ICE BofA 5-7 Year US Corporate Index Semi-Annual Yield to Worst

BAMLC3A0C57YSYTW • Economic Data from Federal Reserve Economic Data (FRED)

Latest Value

4.76

Year-over-Year Change

-3.64%

Date Range

10/22/2021 - 8/5/2025

Summary

The ICE BofA 5-7 Year US Corporate Index Semi-Annual Yield to Worst tracks the lowest potential yield for corporate bonds in the 5-7 year maturity range. This metric provides critical insight into corporate debt market conditions and investor risk expectations.

Analysis & Context

This economic indicator provides valuable insights into current market conditions and economic trends. The data is updated regularly by the Federal Reserve and represents one of the most reliable sources for economic analysis.

Understanding this metric helps economists, policymakers, and investors make informed decisions about economic conditions and future trends. The interactive chart above allows you to explore historical patterns and identify key trends over time.

About This Dataset

This index represents the yield-to-worst for investment-grade corporate bonds with maturities between 5 and 7 years, capturing potential returns under various market scenarios. Economists and investors use this metric to assess corporate credit risk and overall market sentiment.

Methodology

The yield is calculated by Bank of America using a comprehensive analysis of corporate bond pricing, considering potential call dates and lowest possible yield scenarios.

Historical Context

This index is frequently used by central banks, investment managers, and policymakers to evaluate corporate credit markets and potential economic trends.

Key Facts

  • Covers investment-grade corporate bonds in 5-7 year maturity range
  • Provides lowest potential yield scenario for corporate debt
  • Reflects market expectations of corporate credit risk

FAQs

Q: What does 'Yield to Worst' mean?

A: Yield to Worst represents the lowest potential yield an investor might receive from a bond without the issuer defaulting, accounting for potential early redemption scenarios.

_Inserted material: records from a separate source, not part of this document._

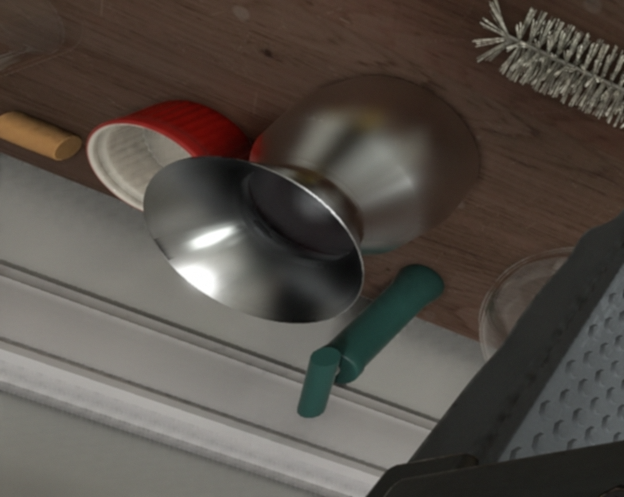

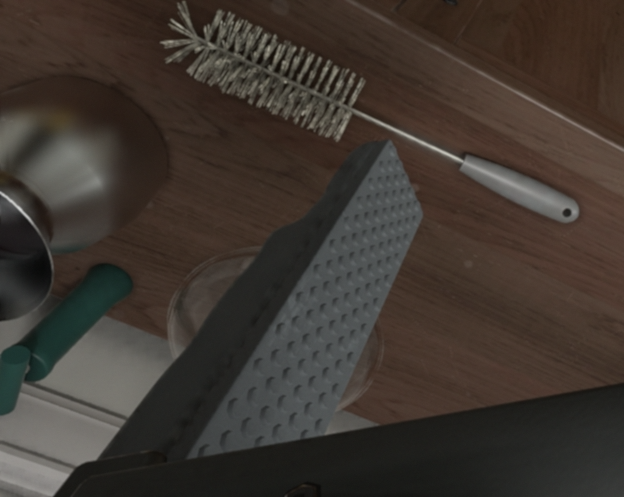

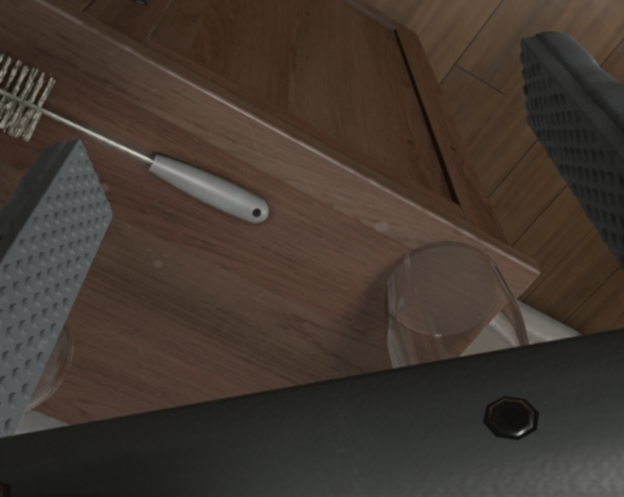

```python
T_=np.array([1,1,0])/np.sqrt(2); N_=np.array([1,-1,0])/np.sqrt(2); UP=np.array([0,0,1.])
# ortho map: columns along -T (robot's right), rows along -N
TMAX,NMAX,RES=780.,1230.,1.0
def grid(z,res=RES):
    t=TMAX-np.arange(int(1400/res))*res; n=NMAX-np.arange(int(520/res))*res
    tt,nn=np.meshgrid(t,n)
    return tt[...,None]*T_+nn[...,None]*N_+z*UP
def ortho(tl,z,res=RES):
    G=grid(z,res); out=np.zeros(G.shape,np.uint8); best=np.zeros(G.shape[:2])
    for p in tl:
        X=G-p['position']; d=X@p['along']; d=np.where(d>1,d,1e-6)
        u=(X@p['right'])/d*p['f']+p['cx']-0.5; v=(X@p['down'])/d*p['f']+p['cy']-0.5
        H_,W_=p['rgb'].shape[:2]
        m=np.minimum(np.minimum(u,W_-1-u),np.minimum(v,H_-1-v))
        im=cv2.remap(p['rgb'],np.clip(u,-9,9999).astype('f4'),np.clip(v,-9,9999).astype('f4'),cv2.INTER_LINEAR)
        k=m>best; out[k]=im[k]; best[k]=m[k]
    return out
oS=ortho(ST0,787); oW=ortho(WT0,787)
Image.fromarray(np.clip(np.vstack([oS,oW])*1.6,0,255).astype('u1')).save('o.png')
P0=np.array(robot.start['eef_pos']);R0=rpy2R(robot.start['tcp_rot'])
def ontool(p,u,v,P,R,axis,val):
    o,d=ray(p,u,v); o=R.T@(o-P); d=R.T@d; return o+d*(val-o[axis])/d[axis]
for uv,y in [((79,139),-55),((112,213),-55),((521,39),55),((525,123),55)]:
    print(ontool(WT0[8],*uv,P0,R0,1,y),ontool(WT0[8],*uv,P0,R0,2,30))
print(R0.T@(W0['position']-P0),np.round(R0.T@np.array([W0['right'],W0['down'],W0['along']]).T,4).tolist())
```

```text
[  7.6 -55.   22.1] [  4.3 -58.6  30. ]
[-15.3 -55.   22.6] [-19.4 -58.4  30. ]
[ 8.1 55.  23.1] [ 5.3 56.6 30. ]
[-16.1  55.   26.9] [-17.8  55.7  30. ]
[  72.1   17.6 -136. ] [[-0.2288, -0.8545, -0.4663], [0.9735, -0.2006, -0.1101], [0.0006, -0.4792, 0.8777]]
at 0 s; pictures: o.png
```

Q: Why are 5-7 year corporate bonds significant?

A: This maturity range represents a medium-term investment horizon that balances potential returns with moderate interest rate and credit risk.

Q: How often is this index updated?

A: The index is typically updated semi-annually, providing periodic snapshots of corporate bond market conditions.

Q: How do investors use this index?

A: Investors use this index to assess corporate credit risk, compare bond performance, and make informed investment decisions in fixed-income markets.

Q: What factors influence this yield?

A: Interest rates, corporate financial health, market sentiment, and overall economic conditions can significantly impact the yield-to-worst for corporate bonds.

Related Trends

Citation

U.S. Federal Reserve, ICE BofA 5-7 Year US Corporate Index Semi-Annual Yield to Worst [BAMLC3A0C57YSYTW], retrieved from FRED.